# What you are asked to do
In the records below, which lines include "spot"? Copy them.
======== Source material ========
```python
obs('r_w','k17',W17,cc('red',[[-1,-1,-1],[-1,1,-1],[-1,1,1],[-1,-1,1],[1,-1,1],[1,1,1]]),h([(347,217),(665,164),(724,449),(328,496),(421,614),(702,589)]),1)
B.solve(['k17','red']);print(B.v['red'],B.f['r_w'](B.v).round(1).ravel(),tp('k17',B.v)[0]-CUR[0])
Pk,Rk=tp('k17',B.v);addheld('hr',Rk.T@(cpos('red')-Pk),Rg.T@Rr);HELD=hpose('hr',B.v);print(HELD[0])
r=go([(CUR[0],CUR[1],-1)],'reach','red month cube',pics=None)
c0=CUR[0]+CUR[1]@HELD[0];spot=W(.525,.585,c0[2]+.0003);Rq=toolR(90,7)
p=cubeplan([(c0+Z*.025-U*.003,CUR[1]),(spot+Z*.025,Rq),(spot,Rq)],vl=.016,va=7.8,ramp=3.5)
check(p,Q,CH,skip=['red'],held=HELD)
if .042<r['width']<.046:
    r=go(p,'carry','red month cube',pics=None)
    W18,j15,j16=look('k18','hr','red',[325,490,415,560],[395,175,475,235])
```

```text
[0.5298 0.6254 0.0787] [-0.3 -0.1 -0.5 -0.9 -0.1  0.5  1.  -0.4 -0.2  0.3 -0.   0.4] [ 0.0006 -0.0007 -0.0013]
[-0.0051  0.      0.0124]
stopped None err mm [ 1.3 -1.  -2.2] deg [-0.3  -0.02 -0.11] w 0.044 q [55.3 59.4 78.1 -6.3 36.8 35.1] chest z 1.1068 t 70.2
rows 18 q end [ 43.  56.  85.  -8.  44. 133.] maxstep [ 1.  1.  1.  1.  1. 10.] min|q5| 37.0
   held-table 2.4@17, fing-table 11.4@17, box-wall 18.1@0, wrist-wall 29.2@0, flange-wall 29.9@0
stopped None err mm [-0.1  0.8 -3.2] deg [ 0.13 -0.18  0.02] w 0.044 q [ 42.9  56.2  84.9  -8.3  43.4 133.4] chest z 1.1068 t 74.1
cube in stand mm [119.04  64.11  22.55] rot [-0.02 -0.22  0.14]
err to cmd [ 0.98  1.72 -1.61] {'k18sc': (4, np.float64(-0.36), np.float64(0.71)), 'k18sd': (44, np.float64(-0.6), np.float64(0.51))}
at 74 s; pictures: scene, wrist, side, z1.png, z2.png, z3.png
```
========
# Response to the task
c0=CUR[0]+CUR[1]@HELD[0];spot=W(.525,.585,c0[2]+.0003);Rq=toolR(90,7)
p=cubeplan([(c0+Z*.025-U*.003,CUR[1]),(spot+Z*.025,Rq),(spot,Rq)],vl=.016,va=7.8,ramp=3.5)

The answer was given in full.